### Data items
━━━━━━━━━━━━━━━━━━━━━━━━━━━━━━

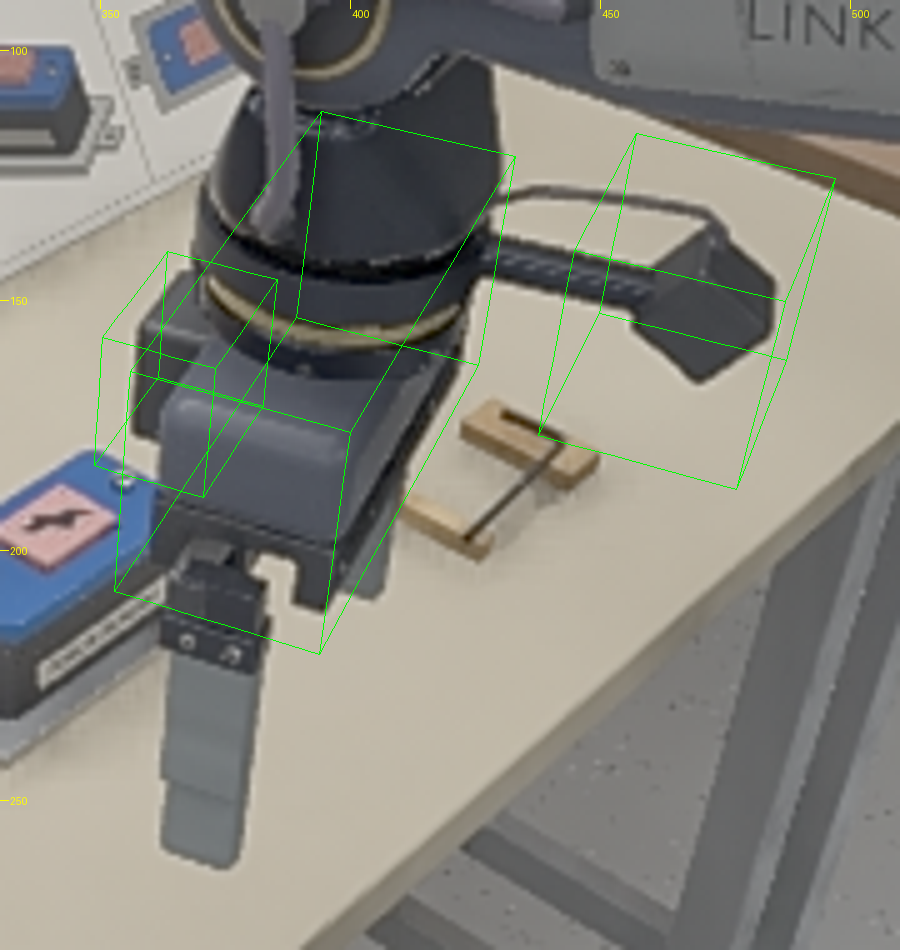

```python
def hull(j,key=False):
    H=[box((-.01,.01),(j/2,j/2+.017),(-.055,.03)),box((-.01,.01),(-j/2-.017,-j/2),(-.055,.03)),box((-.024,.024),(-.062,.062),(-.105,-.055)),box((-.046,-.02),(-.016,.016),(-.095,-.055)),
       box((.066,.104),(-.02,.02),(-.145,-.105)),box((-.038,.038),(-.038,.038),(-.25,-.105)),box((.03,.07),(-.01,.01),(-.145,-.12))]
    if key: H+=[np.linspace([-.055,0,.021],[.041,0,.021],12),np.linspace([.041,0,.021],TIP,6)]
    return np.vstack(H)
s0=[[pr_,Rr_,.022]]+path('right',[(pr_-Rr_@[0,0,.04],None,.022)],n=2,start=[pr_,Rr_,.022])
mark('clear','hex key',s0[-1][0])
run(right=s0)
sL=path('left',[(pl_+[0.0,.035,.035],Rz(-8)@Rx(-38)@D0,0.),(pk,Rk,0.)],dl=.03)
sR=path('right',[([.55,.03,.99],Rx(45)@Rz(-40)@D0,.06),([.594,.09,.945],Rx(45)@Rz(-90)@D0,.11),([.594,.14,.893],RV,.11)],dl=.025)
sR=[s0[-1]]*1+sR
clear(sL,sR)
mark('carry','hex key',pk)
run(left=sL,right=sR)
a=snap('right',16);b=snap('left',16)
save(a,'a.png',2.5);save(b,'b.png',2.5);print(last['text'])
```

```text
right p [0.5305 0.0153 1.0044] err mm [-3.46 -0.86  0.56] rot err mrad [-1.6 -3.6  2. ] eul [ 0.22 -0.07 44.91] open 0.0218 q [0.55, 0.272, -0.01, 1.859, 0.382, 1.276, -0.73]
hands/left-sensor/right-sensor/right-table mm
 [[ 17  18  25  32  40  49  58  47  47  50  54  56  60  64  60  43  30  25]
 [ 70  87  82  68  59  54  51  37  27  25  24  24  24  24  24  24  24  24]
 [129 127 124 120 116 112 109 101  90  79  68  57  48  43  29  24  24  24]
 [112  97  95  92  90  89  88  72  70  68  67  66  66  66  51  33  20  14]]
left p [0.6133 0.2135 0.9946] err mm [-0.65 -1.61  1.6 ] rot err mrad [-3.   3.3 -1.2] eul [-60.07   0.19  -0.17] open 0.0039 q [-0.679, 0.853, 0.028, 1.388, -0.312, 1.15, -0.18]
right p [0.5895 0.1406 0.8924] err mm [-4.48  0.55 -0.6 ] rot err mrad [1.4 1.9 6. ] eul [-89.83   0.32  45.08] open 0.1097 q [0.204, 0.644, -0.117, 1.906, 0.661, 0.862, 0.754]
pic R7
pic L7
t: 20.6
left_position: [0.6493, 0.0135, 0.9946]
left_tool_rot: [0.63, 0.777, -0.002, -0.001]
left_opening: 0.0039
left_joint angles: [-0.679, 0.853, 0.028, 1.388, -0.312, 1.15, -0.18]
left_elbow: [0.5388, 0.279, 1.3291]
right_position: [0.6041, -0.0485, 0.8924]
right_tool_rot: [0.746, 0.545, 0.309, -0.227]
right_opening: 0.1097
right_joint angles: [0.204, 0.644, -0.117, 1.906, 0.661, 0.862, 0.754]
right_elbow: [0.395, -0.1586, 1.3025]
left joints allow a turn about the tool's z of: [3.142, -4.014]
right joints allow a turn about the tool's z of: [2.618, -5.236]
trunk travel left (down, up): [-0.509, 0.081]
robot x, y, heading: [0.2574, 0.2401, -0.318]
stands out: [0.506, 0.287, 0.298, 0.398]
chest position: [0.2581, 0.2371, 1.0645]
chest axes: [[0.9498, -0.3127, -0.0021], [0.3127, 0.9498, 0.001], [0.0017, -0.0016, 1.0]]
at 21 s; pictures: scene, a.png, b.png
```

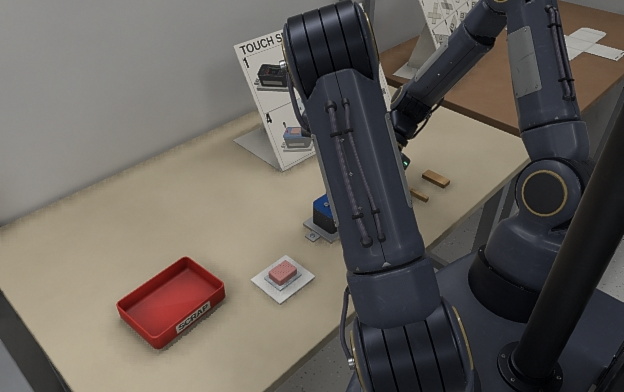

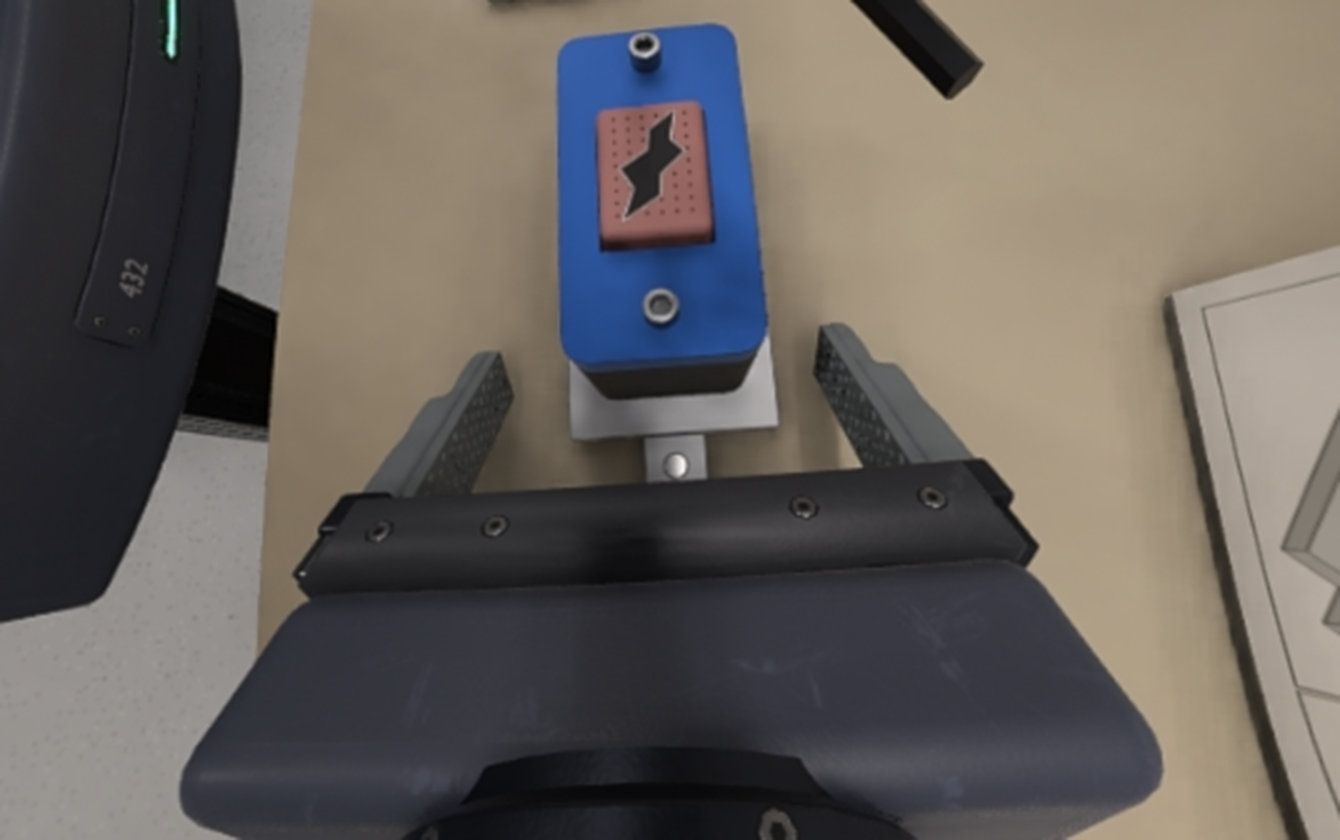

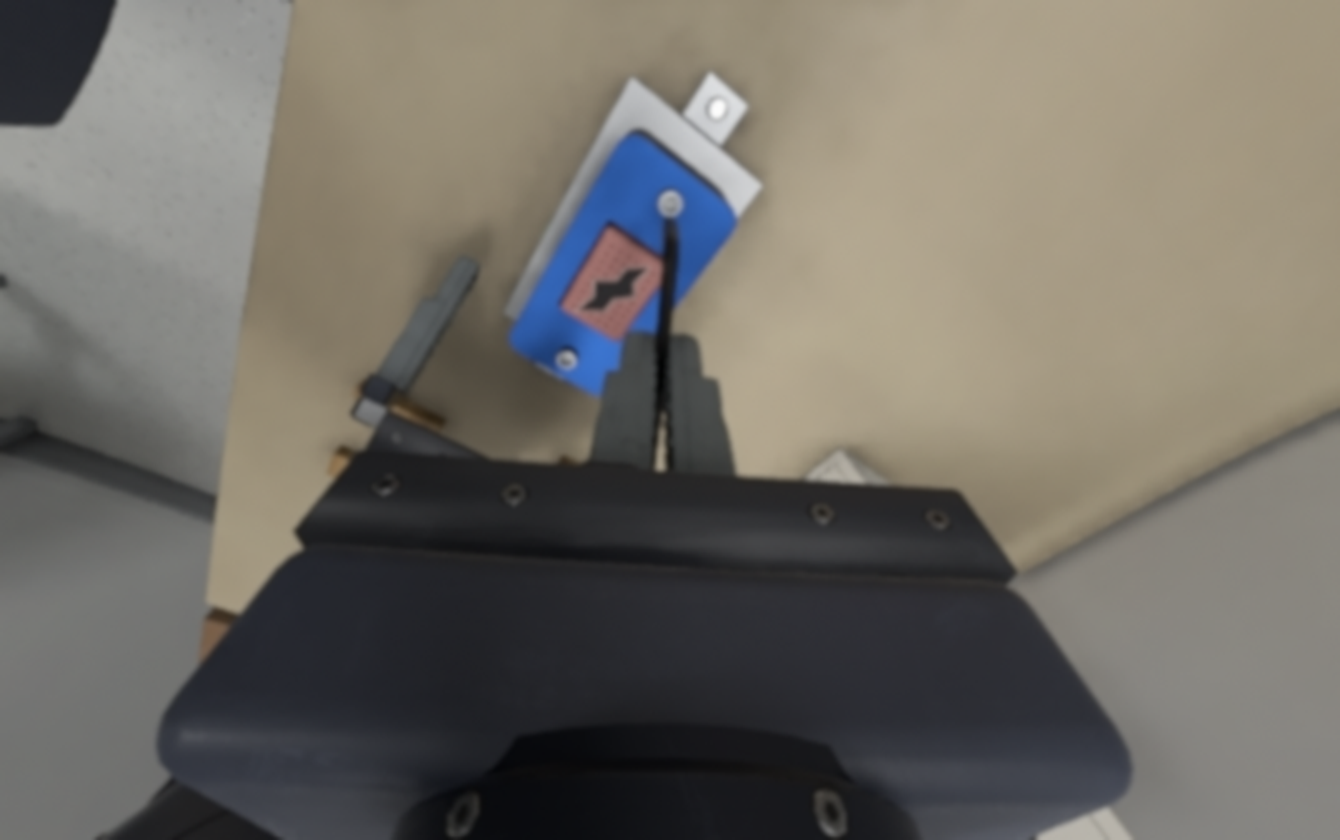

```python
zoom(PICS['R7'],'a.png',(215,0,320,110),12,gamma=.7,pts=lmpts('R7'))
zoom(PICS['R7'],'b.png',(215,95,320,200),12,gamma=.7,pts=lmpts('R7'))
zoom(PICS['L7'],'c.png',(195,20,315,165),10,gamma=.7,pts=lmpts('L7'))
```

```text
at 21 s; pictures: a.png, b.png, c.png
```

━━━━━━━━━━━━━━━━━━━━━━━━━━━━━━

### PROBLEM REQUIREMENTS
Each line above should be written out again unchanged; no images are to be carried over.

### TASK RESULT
```python
def hull(j,key=False):
    H=[box((-.01,.01),(j/2,j/2+.017),(-.055,.03)),box((-.01,.01),(-j/2-.017,-j/2),(-.055,.03)),box((-.024,.024),(-.062,.062),(-.105,-.055)),box((-.046,-.02),(-.016,.016),(-.095,-.055)),
       box((.066,.104),(-.02,.02),(-.145,-.105)),box((-.038,.038),(-.038,.038),(-.25,-.105)),box((.03,.07),(-.01,.01),(-.145,-.12))]
    if key: H+=[np.linspace([-.055,0,.021],[.041,0,.021],12),np.linspace([.041,0,.021],TIP,6)]
    return np.vstack(H)
s0=[[pr_,Rr_,.022]]+path('right',[(pr_-Rr_@[0,0,.04],None,.022)],n=2,start=[pr_,Rr_,.022])
mark('clear','hex key',s0[-1][0])
run(right=s0)
sL=path('left',[(pl_+[0.0,.035,.035],Rz(-8)@Rx(-38)@D0,0.),(pk,Rk,0.)],dl=.03)
sR=path('right',[([.55,.03,.99],Rx(45)@Rz(-40)@D0,.06),([.594,.09,.945],Rx(45)@Rz(-90)@D0,.11),([.594,.14,.893],RV,.11)],dl=.025)
sR=[s0[-1]]*1+sR
clear(sL,sR)
mark('carry','hex key',pk)
run(left=sL,right=sR)
a=snap('right',16);b=snap('left',16)
save(a,'a.png',2.5);save(b,'b.png',2.5);print(last['text'])
```

```text
right p [0.5305 0.0153 1.0044] err mm [-3.46 -0.86  0.56] rot err mrad [-1.6 -3.6  2. ] eul [ 0.22 -0.07 44.91] open 0.0218 q [0.55, 0.272, -0.01, 1.859, 0.382, 1.276, -0.73]
hands/left-sensor/right-sensor/right-table mm
 [[ 17  18  25  32  40  49  58  47  47  50  54  56  60  64  60  43  30  25]
 [ 70  87  82  68  59  54  51  37  27  25  24  24  24  24  24  24  24  24]
 [129 127 124 120 116 112 109 101  90  79  68  57  48  43  29  24  24  24]
 [112  97  95  92  90  89  88  72  70  68  67  66  66  66  51  33  20  14]]
left p [0.6133 0.2135 0.9946] err mm [-0.65 -1.61  1.6 ] rot err mrad [-3.   3.3 -1.2] eul [-60.07   0.19  -0.17] open 0.0039 q [-0.679, 0.853, 0.028, 1.388, -0.312, 1.15, -0.18]
right p [0.5895 0.1406 0.8924] err mm [-4.48  0.55 -0.6 ] rot err mrad [1.4 1.9 6. ] eul [-89.83   0.32  45.08] open 0.1097 q [0.204, 0.644, -0.117, 1.906, 0.661, 0.862, 0.754]
pic R7
pic L7
t: 20.6
left_position: [0.6493, 0.0135, 0.9946]
left_tool_rot: [0.63, 0.777, -0.002, -0.001]
left_opening: 0.0039
left_joint angles: [-0.679, 0.853, 0.028, 1.388, -0.312, 1.15, -0.18]
left_elbow: [0.5388, 0.279, 1.3291]
right_position: [0.6041, -0.0485, 0.8924]
right_tool_rot: [0.746, 0.545, 0.309, -0.227]
right_opening: 0.1097
right_joint angles: [0.204, 0.644, -0.117, 1.906, 0.661, 0.862, 0.754]
right_elbow: [0.395, -0.1586, 1.3025]
left joints allow a turn about the tool's z of: [3.142, -4.014]
right joints allow a turn about the tool's z of: [2.618, -5.236]
trunk travel left (down, up): [-0.509, 0.081]
robot x, y, heading: [0.2574, 0.2401, -0.318]
stands out: [0.506, 0.287, 0.298, 0.398]
chest position: [0.2581, 0.2371, 1.0645]
chest axes: [[0.9498, -0.3127, -0.0021], [0.3127, 0.9498, 0.001], [0.0017, -0.0016, 1.0]]
at 21 s; pictures: scene, a.png, b.png
```




```python
zoom(PICS['R7'],'a.png',(215,0,320,110),12,gamma=.7,pts=lmpts('R7'))
zoom(PICS['R7'],'b.png',(215,95,320,200),12,gamma=.7,pts=lmpts('R7'))
zoom(PICS['L7'],'c.png',(195,20,315,165),10,gamma=.7,pts=lmpts('L7'))
```

```text
at 21 s; pictures: a.png, b.png, c.png
```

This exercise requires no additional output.